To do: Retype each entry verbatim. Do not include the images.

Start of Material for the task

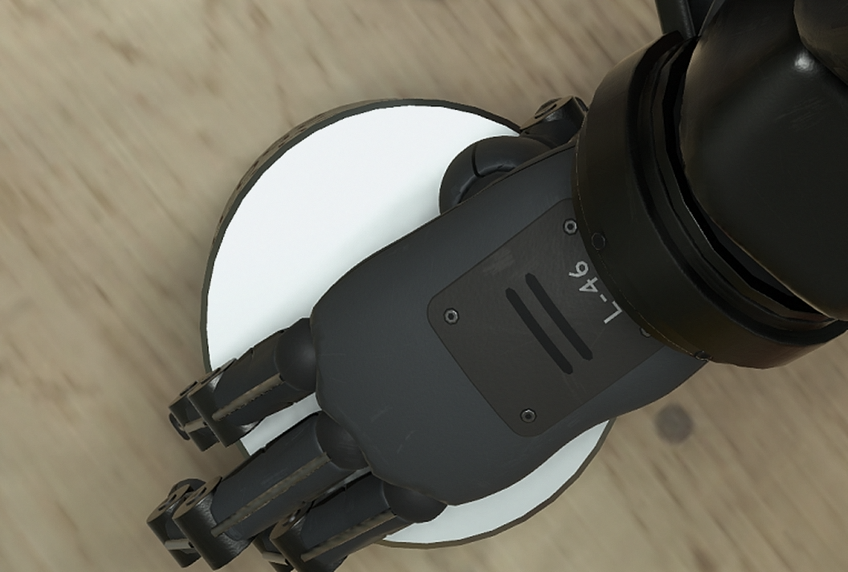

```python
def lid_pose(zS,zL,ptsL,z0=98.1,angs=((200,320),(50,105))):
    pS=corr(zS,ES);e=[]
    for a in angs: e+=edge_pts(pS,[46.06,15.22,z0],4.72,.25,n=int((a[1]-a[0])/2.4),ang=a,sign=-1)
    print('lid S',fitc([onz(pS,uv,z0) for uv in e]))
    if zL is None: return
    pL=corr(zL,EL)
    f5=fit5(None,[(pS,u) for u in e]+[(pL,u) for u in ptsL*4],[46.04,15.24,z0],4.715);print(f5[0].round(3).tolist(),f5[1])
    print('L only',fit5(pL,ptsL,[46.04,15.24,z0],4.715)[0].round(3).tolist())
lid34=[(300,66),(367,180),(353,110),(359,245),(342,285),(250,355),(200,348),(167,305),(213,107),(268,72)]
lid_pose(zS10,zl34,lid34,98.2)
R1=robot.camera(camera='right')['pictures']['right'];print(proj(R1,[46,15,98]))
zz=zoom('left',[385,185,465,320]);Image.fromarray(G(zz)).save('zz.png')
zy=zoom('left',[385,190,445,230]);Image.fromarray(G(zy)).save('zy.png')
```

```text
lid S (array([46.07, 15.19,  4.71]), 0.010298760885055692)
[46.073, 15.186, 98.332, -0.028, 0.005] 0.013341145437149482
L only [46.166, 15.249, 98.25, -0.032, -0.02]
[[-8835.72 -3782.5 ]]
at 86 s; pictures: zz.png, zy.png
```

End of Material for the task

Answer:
```python
def lid_pose(zS,zL,ptsL,z0=98.1,angs=((200,320),(50,105))):
    pS=corr(zS,ES);e=[]
    for a in angs: e+=edge_pts(pS,[46.06,15.22,z0],4.72,.25,n=int((a[1]-a[0])/2.4),ang=a,sign=-1)
    print('lid S',fitc([onz(pS,uv,z0) for uv in e]))
    if zL is None: return
    pL=corr(zL,EL)
    f5=fit5(None,[(pS,u) for u in e]+[(pL,u) for u in ptsL*4],[46.04,15.24,z0],4.715);print(f5[0].round(3).tolist(),f5[1])
    print('L only',fit5(pL,ptsL,[46.04,15.24,z0],4.715)[0].round(3).tolist())
lid34=[(300,66),(367,180),(353,110),(359,245),(342,285),(250,355),(200,348),(167,305),(213,107),(268,72)]
lid_pose(zS10,zl34,lid34,98.2)
R1=robot.camera(camera='right')['pictures']['right'];print(proj(R1,[46,15,98]))
zz=zoom('left',[385,185,465,320]);Image.fromarray(G(zz)).save('zz.png')
zy=zoom('left',[385,190,445,230]);Image.fromarray(G(zy)).save('zy.png')
```

```text
lid S (array([46.07, 15.19,  4.71]), 0.010298760885055692)
[46.073, 15.186, 98.332, -0.028, 0.005] 0.013341145437149482
L only [46.166, 15.249, 98.25, -0.032, -0.02]
[[-8835.72 -3782.5 ]]
at 86 s; pictures: zz.png, zy.png
```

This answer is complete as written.